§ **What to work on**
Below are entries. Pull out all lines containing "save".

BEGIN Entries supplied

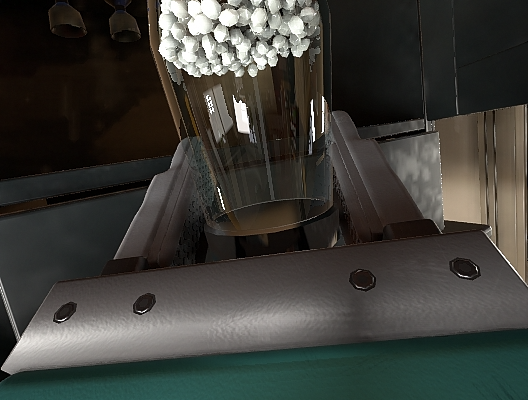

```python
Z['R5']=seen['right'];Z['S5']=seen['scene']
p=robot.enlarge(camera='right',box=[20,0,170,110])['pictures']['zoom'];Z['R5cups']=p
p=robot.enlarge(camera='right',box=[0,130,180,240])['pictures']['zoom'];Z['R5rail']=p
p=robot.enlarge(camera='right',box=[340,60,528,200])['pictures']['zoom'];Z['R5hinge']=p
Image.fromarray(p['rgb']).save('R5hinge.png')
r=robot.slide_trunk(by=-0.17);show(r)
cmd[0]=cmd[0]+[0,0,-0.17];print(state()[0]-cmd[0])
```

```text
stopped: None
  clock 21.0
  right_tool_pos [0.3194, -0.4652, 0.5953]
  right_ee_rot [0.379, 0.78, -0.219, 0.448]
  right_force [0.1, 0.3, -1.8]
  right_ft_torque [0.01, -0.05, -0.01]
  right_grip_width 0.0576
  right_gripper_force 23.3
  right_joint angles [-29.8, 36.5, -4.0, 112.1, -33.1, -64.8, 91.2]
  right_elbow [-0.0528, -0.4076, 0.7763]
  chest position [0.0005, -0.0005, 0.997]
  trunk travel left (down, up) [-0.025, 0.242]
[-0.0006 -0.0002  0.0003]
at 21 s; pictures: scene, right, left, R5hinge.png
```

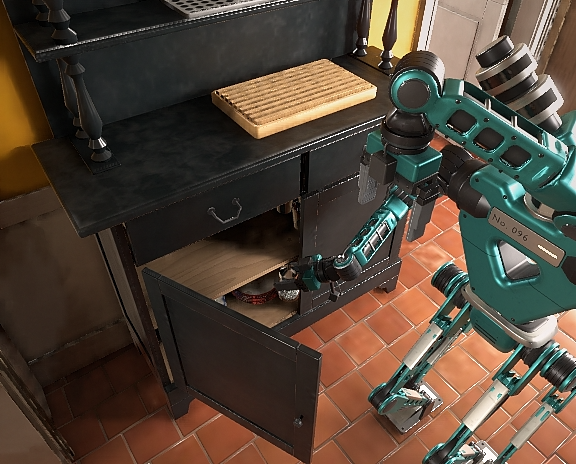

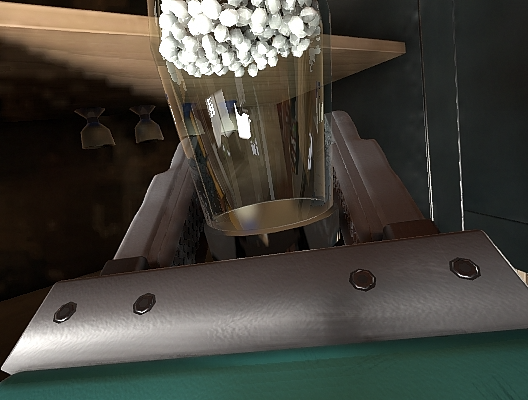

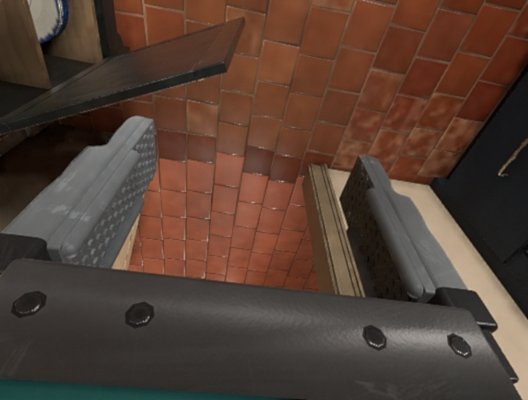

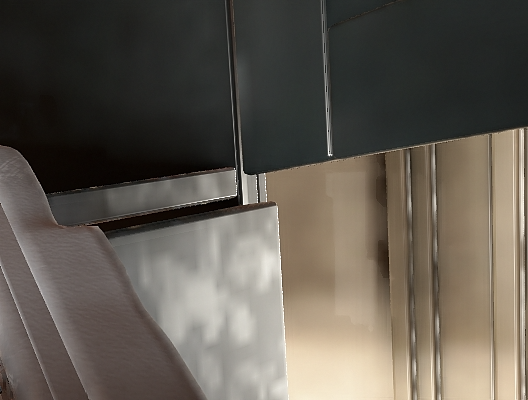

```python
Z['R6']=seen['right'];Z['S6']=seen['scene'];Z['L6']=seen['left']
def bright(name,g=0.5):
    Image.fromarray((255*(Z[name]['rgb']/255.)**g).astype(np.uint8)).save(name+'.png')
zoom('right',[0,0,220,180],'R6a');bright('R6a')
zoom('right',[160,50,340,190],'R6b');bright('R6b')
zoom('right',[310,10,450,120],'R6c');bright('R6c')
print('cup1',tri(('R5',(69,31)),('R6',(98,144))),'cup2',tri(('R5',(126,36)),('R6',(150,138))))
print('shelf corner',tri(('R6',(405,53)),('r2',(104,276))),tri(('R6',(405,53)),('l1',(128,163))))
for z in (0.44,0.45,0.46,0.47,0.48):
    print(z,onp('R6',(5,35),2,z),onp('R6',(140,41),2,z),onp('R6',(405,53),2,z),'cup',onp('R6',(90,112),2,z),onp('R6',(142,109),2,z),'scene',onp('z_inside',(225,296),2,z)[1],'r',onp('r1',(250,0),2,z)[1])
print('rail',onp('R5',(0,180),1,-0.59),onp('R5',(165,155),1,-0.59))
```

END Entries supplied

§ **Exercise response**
Image.fromarray(p['rgb']).save('R5hinge.png')
    Image.fromarray((255*(Z[name]['rgb']/255.)**g).astype(np.uint8)).save(name+'.png')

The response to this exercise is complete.